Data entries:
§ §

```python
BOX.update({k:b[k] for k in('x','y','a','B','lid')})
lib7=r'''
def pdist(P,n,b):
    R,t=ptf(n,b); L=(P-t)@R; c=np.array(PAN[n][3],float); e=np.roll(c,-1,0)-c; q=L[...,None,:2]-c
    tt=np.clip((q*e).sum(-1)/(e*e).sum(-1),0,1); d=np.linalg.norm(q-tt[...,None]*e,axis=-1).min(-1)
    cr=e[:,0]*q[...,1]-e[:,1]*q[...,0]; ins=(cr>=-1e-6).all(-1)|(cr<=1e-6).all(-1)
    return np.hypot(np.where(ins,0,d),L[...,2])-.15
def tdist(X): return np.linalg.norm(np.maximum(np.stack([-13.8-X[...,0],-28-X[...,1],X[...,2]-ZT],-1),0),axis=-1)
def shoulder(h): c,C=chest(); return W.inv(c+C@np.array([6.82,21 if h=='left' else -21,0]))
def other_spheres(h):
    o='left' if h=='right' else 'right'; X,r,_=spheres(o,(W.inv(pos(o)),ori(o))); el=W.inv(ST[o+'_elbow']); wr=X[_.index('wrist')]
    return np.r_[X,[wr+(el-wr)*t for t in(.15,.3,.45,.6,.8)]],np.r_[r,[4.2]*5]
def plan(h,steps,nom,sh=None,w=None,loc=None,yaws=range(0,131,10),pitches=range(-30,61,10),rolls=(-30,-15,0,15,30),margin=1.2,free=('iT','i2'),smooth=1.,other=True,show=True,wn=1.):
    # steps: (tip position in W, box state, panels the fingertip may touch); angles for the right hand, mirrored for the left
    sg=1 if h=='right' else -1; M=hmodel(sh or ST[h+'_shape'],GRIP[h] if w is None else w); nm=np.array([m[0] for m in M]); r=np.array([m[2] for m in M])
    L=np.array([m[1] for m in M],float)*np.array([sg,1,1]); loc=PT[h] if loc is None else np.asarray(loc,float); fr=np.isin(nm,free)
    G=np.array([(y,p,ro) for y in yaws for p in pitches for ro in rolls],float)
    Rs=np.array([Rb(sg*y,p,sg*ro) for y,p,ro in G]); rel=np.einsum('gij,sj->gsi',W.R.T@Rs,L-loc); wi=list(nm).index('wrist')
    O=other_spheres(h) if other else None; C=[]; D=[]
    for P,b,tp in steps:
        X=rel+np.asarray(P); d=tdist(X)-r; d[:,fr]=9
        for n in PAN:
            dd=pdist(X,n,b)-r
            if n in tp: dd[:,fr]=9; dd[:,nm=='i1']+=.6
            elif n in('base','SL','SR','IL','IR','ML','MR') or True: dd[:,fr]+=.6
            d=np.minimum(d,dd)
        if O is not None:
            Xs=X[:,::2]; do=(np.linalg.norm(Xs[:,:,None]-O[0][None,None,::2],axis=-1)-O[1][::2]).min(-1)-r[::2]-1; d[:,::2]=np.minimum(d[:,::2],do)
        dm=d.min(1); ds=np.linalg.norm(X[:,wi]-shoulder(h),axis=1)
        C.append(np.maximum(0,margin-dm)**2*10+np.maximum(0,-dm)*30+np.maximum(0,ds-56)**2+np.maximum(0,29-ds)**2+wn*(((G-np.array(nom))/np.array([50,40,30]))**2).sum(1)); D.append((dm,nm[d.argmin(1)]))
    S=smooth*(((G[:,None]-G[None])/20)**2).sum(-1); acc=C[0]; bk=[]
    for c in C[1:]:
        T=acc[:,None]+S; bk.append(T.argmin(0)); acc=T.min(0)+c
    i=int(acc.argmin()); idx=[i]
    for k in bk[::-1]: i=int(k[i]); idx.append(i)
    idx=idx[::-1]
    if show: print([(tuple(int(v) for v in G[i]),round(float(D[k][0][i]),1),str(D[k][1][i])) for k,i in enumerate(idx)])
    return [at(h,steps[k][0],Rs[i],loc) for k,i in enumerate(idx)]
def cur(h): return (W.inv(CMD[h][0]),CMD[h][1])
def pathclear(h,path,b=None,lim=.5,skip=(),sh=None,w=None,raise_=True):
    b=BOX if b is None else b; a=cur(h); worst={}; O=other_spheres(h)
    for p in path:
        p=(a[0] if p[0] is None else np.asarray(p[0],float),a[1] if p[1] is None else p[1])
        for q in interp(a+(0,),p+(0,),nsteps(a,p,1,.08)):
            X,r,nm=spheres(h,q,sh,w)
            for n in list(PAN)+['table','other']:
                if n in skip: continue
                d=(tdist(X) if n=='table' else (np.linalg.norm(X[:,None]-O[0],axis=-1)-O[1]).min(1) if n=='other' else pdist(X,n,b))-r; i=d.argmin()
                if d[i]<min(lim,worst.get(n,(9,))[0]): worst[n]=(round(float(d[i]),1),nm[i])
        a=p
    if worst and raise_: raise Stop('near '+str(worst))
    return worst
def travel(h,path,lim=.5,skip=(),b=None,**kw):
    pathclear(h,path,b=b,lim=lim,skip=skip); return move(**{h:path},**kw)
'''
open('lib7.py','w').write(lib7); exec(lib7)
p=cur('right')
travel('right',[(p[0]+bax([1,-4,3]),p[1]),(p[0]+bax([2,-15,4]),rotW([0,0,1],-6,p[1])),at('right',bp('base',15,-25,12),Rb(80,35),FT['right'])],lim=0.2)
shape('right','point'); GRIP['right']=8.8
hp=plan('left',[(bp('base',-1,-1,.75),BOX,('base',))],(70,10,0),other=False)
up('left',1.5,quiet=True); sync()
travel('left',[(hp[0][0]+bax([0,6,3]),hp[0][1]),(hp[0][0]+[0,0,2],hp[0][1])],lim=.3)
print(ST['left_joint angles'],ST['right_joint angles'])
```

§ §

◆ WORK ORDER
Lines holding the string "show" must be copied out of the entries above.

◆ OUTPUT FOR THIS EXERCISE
def plan(h,steps,nom,sh=None,w=None,loc=None,yaws=range(0,131,10),pitches=range(-30,61,10),rolls=(-30,-15,0,15,30),margin=1.2,free=('iT','i2'),smooth=1.,other=True,show=True,wn=1.):
    if show: print([(tuple(int(v) for v in G[i]),round(float(D[k][0][i]),1),str(D[k][1][i])) for k,i in enumerate(idx)])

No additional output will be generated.